Years ago, I learned from Tania Rivera to read Freud by always asking him a question. I have never forgotten this, and every time I reread a Freudian text, this orientation makes more sense. I think this "method" works for texts or books by any author. Perhaps we do not always have exactly a question, but a theme, a subject that has taken us when reading. An indication that it works is that the experience of rereading a text, a book, whatever it may be, is often intriguing. Sometimes we are so surprised by this "rereading" that we may even suspect that we have actually read that text.
The method of asking the author a question, of course, creates a kind of filter, puts a lens on our eyes, a bit like those images in which you can see a lady or a girl, a chalice or two faces in profile. These images that play with figure-ground are always curious, because a person can see an image and simply not be able to see the other image, even if he tries to do so. Asking a question to the text, it seems to me, can be playing with that, with what is placed as a figure and what remains as a background. In this sense, the text may even seem to be transformed.

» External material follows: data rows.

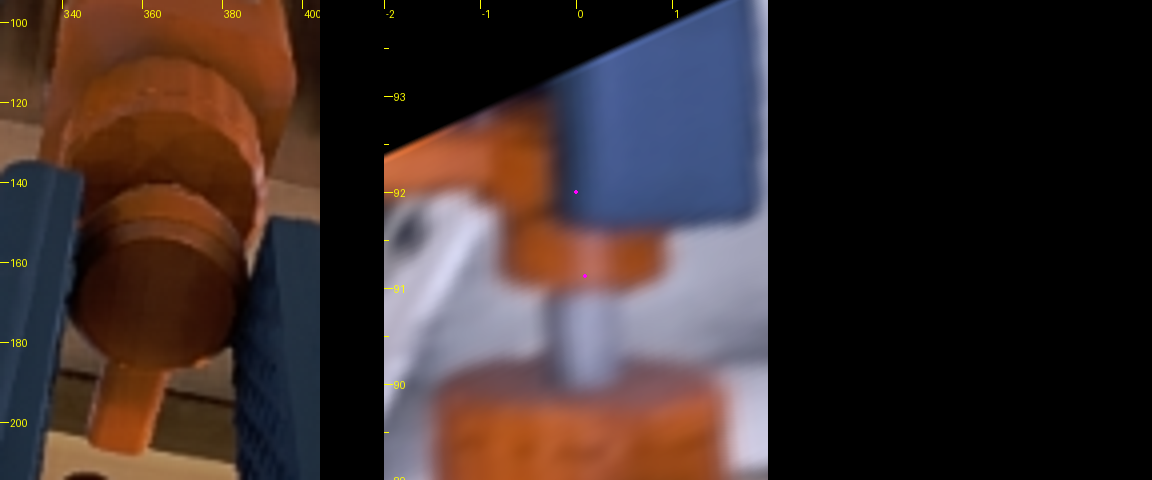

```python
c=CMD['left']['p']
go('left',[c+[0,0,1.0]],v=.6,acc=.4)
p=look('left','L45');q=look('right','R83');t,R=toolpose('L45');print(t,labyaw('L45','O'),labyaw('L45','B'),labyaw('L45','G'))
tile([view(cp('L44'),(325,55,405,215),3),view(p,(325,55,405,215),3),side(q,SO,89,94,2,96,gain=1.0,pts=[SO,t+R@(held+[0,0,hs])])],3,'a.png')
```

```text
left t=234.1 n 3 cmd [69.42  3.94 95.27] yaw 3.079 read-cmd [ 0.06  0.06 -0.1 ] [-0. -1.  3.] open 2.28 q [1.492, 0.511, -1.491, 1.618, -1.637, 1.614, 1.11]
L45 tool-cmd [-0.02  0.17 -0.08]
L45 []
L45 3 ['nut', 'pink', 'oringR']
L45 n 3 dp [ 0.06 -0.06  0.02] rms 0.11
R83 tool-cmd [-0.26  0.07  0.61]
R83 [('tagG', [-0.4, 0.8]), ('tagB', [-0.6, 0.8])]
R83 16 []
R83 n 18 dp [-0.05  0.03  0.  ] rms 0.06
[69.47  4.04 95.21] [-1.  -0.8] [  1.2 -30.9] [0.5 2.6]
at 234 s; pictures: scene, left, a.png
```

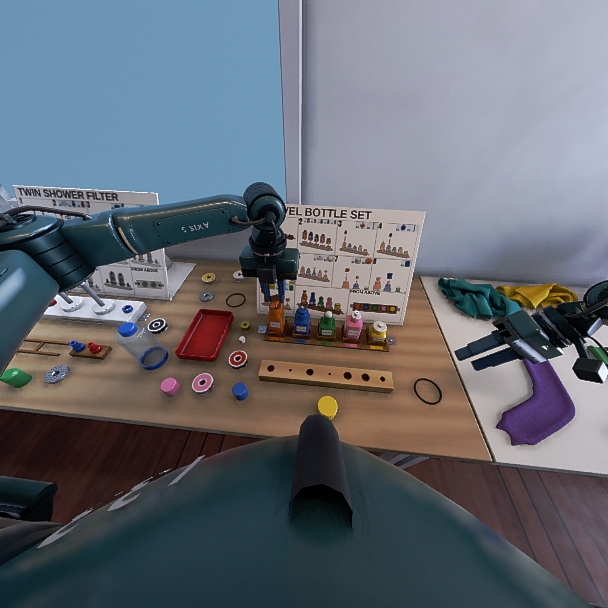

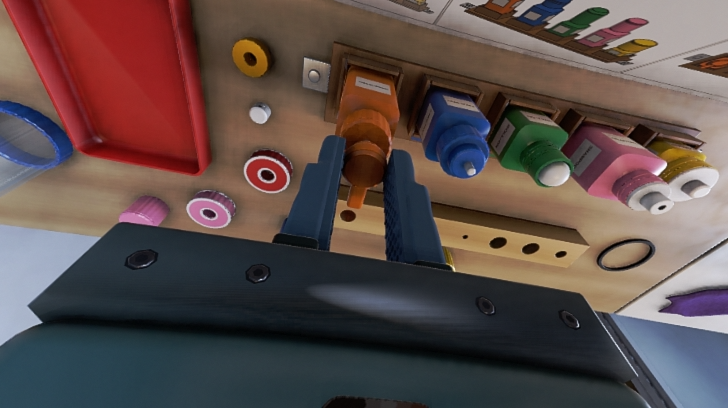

However, with the exception of different translations, which can modify the words and even the meaning of a text, the text remains the same, the words, sentences and paragraphs remain arranged in the same way. But what about us, the readers, remain the same? Why do we sometimes feel that the text seems so different, so strange? Or do we get the feeling that there is new information? In the time interval between one reading and another, what happens to us?
In Another Post , I talked about marginalia, a name that designates the notes made in the margin of a book or any document. I highlighted how much there is something intimate in what is written on the margins, something that makes history and that can even gain the status of a work. I now seem to find at least one reason why this subject is so striking. The traces we leave in the texts we pass through they can function as clues about what we learned, about how we were affected, when we last read it.
Perhaps our markings, highlights, drawings, indicate to us why a book seems to transform before our eyes, why it seems new or so strangely old. It is really a delight to be able to reread a text and discover another, to reread a book and feel strange, because after all we are no longer the same even from yesterday.